With inflation in Turkey galloping at 83 percent in September, the country’s central bank cut its key interest rate from 12 percent to 10.5, adhering to Turkish president Recep Erdogan’s insistence that low interest rates reduce inflation.

The depth of the cut surprised analysts.

Factoring together a 10.5 interest rate and 83-percent inflation, an investment denominated in lira, the Turkish currency, is losing about 72 percent a year, among the worst rates in the world, the Financial Times noted.

Erdogan is preparing a re-election campaign next summer and has staked his shrinking public popularity on his “new economic model” in which low interest rates crash the lira’s value, making Turkey’s exports cheaper abroad and sparking an economic and employment boom.

Erdogan also sees cheap credit as a winning political strategy among his supporters in small businesses and the construction industry, the FT said.

“As long as this brother of yours is in this position,” Erdogan said in a rally earlier this month, “interest rates will continue to come down with every passing day, week, and month.”

The Central Bank of the Republic of Turkey has been cutting interest rates for more than a year, except for a brief reversal in late 2021, yet inflation has increased at the same time.

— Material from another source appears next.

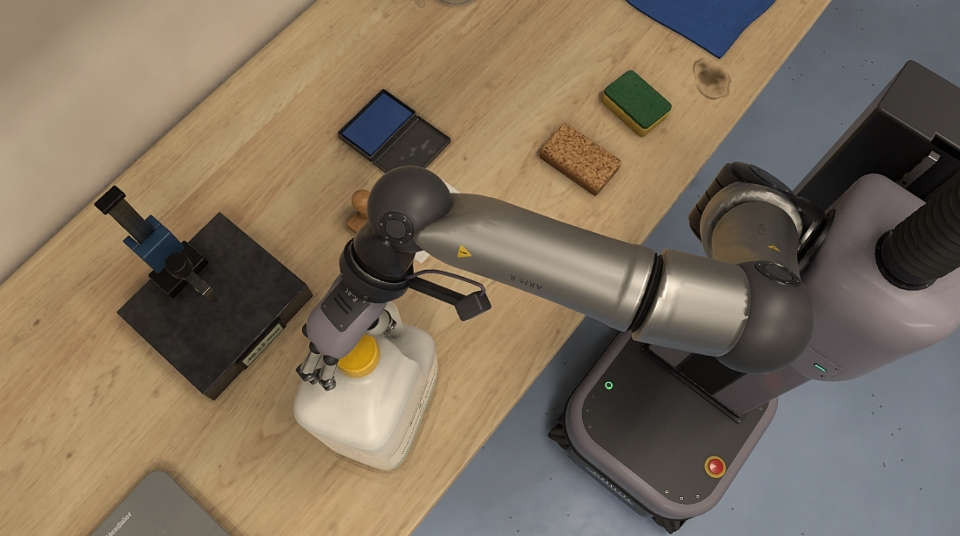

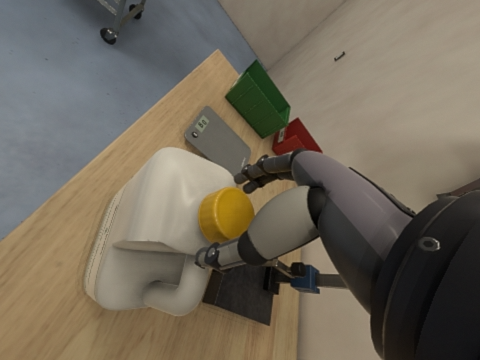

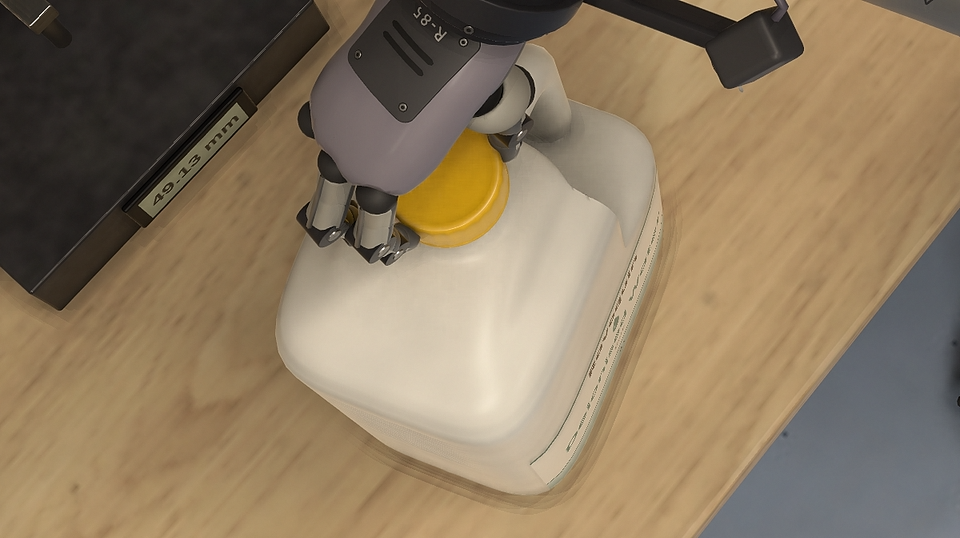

“These policies do not seem sustainable, but it seems the economic management will try to maintain this approach until the elections,” Haluk Bürümcekçi  of Bürümcekçi Research & Consulting in Istanbul told the FT.

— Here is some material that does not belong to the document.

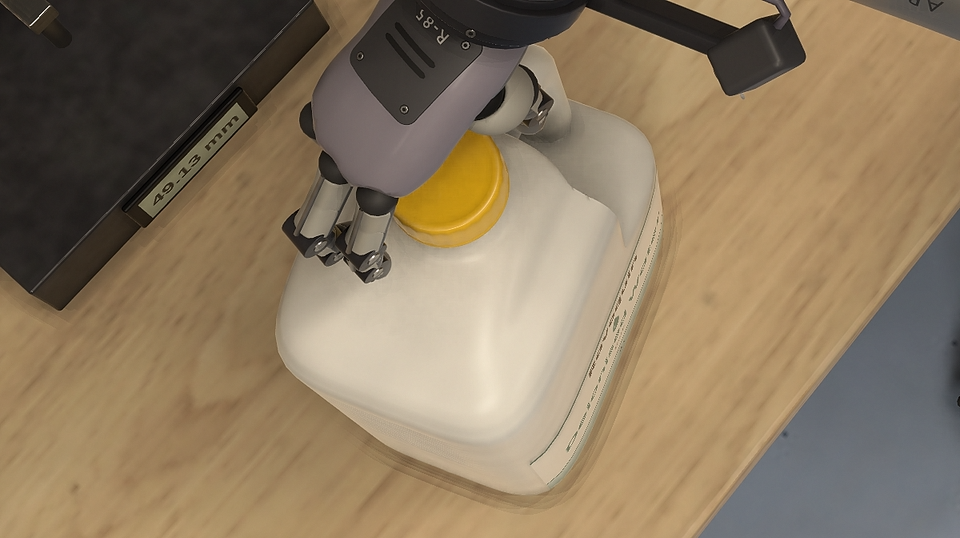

PUBLISHER’S NOTE: As we reminded readers in “Only in Turkey: Inflation Rises, Interest Rates Fall” (27 Sep 2022), we have documented Erdogan’s long, losing battle with economic reality in a series of articles, including:

We expect the list to grow longer in the months ahead.

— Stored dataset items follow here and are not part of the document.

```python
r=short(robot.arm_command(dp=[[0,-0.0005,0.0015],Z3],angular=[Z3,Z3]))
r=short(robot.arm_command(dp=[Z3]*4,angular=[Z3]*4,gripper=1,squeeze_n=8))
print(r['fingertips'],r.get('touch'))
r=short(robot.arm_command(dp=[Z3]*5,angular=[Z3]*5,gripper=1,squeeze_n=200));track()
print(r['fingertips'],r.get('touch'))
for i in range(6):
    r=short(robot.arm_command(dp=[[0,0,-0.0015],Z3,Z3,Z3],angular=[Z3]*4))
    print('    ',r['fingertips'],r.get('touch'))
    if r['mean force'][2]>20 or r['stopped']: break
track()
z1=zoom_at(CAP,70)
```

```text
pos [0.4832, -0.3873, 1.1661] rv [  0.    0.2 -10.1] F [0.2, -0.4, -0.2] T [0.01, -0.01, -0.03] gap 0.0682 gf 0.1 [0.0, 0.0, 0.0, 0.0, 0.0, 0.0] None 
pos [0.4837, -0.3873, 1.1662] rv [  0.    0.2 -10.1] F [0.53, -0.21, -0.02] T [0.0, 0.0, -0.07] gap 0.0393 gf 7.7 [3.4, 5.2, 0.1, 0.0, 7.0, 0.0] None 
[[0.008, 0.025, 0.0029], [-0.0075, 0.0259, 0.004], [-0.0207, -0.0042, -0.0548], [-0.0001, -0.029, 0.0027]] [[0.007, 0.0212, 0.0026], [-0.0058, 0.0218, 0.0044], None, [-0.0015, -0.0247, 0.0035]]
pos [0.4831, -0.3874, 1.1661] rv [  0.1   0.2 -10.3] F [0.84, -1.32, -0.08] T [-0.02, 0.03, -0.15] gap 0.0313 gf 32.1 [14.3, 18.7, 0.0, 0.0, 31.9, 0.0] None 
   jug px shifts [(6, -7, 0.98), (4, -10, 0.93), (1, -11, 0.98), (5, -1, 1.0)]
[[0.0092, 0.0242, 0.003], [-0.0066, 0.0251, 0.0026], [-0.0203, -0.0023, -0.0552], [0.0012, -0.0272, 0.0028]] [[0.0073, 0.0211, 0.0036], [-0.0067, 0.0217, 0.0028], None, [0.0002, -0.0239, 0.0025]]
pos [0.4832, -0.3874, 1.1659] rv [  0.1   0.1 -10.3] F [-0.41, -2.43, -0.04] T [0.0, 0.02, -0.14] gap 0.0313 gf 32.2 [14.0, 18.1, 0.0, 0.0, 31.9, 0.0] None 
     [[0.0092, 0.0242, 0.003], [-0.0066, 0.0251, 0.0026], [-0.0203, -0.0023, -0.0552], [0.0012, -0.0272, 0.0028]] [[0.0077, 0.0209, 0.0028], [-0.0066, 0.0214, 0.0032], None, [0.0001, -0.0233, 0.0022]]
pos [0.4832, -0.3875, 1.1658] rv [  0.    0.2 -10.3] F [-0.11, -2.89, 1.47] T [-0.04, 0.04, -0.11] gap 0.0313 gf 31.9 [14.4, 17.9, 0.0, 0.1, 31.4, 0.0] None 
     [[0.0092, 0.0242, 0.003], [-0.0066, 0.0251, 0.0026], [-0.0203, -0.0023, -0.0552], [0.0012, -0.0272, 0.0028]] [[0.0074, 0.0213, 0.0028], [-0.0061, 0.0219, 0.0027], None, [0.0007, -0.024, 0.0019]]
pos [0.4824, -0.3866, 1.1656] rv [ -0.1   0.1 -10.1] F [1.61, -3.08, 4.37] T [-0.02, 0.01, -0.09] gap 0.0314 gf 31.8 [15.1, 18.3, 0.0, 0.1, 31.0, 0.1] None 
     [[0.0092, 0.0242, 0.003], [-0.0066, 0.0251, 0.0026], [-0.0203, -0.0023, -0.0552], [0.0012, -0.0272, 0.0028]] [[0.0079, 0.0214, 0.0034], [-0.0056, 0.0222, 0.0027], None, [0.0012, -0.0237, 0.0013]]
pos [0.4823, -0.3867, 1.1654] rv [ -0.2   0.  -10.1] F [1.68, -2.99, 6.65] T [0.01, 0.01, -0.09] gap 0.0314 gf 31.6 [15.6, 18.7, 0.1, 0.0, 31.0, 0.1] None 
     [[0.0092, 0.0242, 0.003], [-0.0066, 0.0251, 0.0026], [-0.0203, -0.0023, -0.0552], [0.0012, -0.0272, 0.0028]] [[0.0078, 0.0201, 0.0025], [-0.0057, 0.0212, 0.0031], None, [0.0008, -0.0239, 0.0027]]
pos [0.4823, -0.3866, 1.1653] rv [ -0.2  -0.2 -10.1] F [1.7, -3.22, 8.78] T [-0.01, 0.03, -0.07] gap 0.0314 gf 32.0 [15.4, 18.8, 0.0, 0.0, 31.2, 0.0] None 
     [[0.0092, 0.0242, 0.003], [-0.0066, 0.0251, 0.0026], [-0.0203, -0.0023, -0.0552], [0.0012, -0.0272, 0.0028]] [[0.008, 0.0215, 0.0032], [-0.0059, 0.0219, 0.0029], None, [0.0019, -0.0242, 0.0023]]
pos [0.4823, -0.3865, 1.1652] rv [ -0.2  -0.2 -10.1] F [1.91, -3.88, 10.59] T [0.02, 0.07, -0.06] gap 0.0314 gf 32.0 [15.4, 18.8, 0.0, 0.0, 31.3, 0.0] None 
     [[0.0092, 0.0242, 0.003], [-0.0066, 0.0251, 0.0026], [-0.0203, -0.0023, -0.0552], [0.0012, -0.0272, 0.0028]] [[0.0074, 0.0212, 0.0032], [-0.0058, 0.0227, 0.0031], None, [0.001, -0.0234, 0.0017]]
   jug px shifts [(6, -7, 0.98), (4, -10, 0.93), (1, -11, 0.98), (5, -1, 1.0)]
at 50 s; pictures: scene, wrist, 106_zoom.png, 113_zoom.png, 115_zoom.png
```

TREND FORECAST: Erdogan has become so deeply invested in his economic policy that he will not abandon it with his campaign for re-election already under way.

Instead, as next year’s election nears, we expect Erdogan and his hand-picked sycophants at Turkey’s central bank to put up new short-term measures that will loot the bank’s reserves to give the lira CPR.

As he becomes more desperate, domestic protests will increase. This will give Erdogan a pretext to find “terrorists” and “foreign troublemakers” among his critics, cracking down even more on personal freedoms and increasing the chances of a rigged election in his favor next year.

Ultimately, as Turkey’s economy continues to limp, Erdogan may seek to distract his nation and strengthen his hand through military action. As Gerald Celente often says, “When all else fails, they take you to war.”